CLI is extremely frustrating to figure out on your own and is a complete turnoff for the vast majority of people. CLI is also a lot easier to teach to and be taught by other people. Anyone who has ever tried supporting people on the phone would recognize this truth. Getting people to type the right commands in cmd is a huge pain in the ass and extremely tedious, but it can be done. Worse case scenario, you just spell out the command: "i as in ivan, p as peter, c as in charlie, o as in open, n as in nancy, f as in fred, i as in ivan, g as in gary." Tedious as fuck, but still doable.
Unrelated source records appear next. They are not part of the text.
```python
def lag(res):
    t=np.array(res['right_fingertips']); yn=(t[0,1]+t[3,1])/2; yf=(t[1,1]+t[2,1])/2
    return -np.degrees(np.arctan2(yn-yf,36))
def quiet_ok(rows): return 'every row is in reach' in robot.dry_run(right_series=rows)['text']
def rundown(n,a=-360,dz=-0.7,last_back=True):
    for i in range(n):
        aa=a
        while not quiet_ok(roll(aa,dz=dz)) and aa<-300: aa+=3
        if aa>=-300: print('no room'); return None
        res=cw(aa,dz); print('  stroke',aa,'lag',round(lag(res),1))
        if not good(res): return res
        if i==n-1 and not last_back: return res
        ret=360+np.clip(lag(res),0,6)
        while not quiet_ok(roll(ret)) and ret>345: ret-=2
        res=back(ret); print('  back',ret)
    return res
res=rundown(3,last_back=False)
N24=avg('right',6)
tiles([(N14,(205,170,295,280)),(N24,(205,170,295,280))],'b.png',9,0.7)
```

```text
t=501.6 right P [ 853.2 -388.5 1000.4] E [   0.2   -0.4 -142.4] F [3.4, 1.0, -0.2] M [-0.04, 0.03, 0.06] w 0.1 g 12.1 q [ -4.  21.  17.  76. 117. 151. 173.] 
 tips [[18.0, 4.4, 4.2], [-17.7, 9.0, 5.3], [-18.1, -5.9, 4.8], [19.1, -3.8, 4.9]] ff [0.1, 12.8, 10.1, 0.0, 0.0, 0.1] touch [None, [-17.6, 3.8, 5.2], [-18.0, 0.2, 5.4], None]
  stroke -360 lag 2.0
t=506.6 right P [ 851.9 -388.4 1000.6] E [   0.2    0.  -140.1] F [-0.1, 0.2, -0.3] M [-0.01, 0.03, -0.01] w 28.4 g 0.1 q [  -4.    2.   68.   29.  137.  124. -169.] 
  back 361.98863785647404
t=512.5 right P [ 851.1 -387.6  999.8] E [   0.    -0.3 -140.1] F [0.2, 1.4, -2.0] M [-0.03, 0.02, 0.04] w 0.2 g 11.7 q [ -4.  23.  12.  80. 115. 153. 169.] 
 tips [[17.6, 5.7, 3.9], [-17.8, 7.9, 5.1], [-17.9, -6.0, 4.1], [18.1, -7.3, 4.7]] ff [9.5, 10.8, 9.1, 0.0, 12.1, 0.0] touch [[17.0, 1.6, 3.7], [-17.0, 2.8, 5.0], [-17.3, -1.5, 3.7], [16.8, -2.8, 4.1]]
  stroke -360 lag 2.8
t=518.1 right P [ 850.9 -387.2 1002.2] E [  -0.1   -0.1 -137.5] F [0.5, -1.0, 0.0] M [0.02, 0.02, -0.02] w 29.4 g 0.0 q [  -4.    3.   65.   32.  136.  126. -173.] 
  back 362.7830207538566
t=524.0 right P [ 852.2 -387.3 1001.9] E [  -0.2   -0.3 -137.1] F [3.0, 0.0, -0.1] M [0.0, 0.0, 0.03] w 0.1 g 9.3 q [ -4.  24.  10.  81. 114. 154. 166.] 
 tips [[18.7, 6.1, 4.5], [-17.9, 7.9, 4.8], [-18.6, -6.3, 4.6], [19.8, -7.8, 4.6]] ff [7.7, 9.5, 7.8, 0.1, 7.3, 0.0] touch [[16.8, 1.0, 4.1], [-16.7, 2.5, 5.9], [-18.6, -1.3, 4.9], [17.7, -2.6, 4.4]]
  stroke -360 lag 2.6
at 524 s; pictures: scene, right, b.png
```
Meanwhile, I've easily had times where I wasted 30+ minutes because the boomer behind the phone clicked the wrong shit and the complete clusterfuck of us not being on the same page.
"Click on the blue button."
"Okay." clicks on the red button
"Now, the window should have X and Y. Click on X."
"Uh, I don't see X."
"What do you mean you don't see X? X should be there. You did click on the blue button, right?"
Lies: "Yeah."
"Okay, then click on X."
"Okay." clicks on some random shit to get to another window
"Now, you should be a window with A, B, and C. Do you see them?"
"Uh, no."
"Okay, read what's in the window."
reads a bunch of shit that doesn't match what they're supposed to be in
"Okay, let's start over."
"How do I do that?"
"Just hit cancel."
"Okay" clicks on next instead of cancel
And it goes on and on and on and on and on and on. Damn, this is already starting to piss me off lmao
I'm in the middle. I hate mobile phone design and also hate fucking with command lines
If I wanted my PC experience to be staring at a blinking cursor on a black screen and typing obscure commands I would hop into my time machine and go to 1987
I think the broader issue is that tech bros have co-opted the phrase "user friendly" to mean "immediately approachable". This is good for selling a product but it sucks when it comes to something where the initial investment of learning a language or metaphor for how a program "behaves" is far outweighed by the way it allows you use it many times more proficiently than you would be able to if it was just big shiny buttons as have been normalized as "modern design".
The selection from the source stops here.